Maybe she wasn't all that impeccable.
"Aaah, you know… I still haven't received my payment and—"
His cynical smile was cut short by a guttural scream, spit flying everywhere.
"No more excuses! I've given you chance after chance, Caerius! That's enough. Pack your things and get the hell out of my sight!"
She spat on the floor before storming out, slamming the door so hard that a cloud of dust rose — as if a group of heavy smokers had lived in that room for years.
What a shitty situation, Caerius…
He sighed. He'd have to sleep at work again… or on a bench in the square.
Well, at least it would smell better than sewage and mold.
"Old hag… I'm a loyal customer and she treats me like this? Okay, I really did take more than two months to pay… but who cares?! I'm a man of my word. I always pay!"
Paying.
Something Caerius took very seriously. Sometimes too seriously.
After quickly packing his things, he went down the stairs with his "luggage," not even bothering to tidy the bed he slept in. He stopped at the counter, leaned an arm on it, and stared at the owner.
"Come on, Miss Clancy. How about one more chance? I'll pay the two and a half months with fees if you want. Soooo… what do you say?"

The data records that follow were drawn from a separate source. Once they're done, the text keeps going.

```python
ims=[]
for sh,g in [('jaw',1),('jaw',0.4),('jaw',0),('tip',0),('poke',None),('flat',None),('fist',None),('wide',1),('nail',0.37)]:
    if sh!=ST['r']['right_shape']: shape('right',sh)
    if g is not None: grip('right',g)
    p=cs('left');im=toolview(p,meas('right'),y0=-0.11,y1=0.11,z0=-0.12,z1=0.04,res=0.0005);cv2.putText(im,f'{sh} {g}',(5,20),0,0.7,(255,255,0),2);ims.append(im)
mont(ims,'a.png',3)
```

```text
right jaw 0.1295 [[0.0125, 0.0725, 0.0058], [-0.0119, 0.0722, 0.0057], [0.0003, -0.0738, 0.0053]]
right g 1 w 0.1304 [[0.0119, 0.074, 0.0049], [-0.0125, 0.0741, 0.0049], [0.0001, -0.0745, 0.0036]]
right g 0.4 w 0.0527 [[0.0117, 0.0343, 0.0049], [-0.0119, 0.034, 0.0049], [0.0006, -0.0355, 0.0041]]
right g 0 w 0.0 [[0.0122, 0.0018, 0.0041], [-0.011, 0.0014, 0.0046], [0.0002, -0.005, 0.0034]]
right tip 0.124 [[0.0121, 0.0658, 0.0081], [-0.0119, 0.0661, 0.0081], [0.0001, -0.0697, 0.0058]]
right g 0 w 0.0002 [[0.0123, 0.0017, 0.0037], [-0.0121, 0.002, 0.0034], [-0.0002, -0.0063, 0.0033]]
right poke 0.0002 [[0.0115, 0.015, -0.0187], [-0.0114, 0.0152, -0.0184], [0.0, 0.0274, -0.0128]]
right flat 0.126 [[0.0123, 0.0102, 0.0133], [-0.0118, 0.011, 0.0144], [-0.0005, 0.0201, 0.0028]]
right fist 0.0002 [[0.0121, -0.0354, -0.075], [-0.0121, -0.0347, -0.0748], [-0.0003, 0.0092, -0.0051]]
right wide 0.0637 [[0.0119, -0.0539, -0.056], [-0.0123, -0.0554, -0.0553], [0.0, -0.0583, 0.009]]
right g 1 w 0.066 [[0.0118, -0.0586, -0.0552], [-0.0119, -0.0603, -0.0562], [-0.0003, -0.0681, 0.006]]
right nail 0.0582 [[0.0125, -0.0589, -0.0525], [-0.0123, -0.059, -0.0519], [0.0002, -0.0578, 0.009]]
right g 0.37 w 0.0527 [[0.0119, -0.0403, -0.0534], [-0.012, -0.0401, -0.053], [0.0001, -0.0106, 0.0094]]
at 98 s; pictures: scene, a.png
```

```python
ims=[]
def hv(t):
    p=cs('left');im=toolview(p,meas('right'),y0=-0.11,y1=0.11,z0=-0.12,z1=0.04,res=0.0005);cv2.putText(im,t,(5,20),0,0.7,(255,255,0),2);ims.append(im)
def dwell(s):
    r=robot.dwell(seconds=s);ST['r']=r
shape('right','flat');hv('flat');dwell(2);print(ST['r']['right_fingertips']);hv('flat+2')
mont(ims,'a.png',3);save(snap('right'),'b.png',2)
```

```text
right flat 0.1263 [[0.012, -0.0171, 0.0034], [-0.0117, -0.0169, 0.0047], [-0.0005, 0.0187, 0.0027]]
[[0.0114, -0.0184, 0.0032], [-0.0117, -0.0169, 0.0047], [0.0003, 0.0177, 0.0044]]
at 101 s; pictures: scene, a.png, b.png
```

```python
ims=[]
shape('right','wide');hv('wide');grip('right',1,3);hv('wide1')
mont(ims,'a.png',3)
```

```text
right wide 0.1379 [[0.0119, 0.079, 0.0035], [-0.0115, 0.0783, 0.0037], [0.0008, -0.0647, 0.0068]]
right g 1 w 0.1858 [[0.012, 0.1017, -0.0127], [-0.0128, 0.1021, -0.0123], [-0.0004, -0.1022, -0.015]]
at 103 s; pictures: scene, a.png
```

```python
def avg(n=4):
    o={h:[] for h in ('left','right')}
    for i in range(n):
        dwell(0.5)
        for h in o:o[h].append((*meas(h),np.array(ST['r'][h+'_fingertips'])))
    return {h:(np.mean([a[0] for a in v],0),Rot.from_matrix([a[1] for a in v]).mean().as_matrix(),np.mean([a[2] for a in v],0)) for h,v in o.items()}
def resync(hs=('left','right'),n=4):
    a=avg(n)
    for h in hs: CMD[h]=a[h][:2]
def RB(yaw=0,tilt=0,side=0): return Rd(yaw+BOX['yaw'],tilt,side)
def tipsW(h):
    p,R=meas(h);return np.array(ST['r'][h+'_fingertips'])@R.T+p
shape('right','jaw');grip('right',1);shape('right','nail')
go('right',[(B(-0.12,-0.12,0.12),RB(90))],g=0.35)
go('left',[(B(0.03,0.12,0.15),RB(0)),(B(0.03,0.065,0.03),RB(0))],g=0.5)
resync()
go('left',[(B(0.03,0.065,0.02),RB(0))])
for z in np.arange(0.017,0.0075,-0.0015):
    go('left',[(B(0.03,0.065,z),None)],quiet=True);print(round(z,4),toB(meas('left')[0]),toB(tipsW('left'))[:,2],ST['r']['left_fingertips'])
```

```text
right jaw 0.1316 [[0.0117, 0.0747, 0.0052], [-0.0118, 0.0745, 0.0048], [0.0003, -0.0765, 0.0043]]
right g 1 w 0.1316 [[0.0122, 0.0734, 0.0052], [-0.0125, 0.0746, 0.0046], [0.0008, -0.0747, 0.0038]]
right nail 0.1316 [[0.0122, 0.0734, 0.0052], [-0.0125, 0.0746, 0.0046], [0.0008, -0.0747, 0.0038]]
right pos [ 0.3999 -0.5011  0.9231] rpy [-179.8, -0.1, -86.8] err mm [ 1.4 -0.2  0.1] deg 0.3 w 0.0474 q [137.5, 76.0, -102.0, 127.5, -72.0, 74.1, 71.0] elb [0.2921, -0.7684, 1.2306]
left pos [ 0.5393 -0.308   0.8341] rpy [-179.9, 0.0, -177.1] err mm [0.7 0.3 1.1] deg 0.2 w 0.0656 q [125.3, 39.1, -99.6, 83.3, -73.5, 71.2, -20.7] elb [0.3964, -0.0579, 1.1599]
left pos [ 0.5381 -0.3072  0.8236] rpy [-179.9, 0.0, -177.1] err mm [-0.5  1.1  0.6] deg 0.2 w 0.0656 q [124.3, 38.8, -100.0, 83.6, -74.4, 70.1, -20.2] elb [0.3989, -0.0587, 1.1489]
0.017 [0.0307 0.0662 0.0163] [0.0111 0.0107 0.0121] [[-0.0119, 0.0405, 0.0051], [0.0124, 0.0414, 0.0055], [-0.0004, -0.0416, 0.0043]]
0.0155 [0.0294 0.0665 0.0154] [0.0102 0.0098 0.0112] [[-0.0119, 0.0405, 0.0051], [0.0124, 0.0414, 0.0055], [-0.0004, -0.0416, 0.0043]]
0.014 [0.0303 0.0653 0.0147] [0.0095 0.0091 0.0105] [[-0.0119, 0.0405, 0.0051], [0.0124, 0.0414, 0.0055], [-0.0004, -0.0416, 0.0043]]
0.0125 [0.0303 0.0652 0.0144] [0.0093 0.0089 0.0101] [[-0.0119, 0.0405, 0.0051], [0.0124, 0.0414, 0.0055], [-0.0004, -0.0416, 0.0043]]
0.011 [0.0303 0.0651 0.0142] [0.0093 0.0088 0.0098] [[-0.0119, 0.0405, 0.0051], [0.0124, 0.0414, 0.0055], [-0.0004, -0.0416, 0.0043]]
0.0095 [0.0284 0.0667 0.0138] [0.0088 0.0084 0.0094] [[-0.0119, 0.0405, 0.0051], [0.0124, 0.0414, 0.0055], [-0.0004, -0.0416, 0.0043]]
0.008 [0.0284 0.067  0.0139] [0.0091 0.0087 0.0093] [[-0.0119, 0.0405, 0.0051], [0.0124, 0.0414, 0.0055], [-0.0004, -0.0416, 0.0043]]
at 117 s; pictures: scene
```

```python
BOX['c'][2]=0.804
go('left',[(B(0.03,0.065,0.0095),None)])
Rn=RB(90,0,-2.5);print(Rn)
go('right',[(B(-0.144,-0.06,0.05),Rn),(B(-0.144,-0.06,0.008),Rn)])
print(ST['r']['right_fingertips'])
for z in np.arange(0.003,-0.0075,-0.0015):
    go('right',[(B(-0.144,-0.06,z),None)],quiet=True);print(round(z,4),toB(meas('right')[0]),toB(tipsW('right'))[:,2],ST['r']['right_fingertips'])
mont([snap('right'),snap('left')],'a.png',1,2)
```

"Get out, Caerius. And never come back."
Her voice ripped through Caerius like a tree being uprooted for bearing no good fruit.
She didn't even look at his face one last time.
Outside the hotel, stepping in muddy puddles and breathing sewage, he muttered:
"Just my luck…"
"Caerius, man! Kicked out of another hotel?!"
A homeless guy shouted from a corner, laughing.
"Keep going like this and you'll get fired too, then you can live with me under the viaduct! Hahaha!"
"I'm afraid I'll have to decline this generous offer!"
Caerius replied, waving.
"Though… it would cut down expenses, right? But I'd miss a warm bed."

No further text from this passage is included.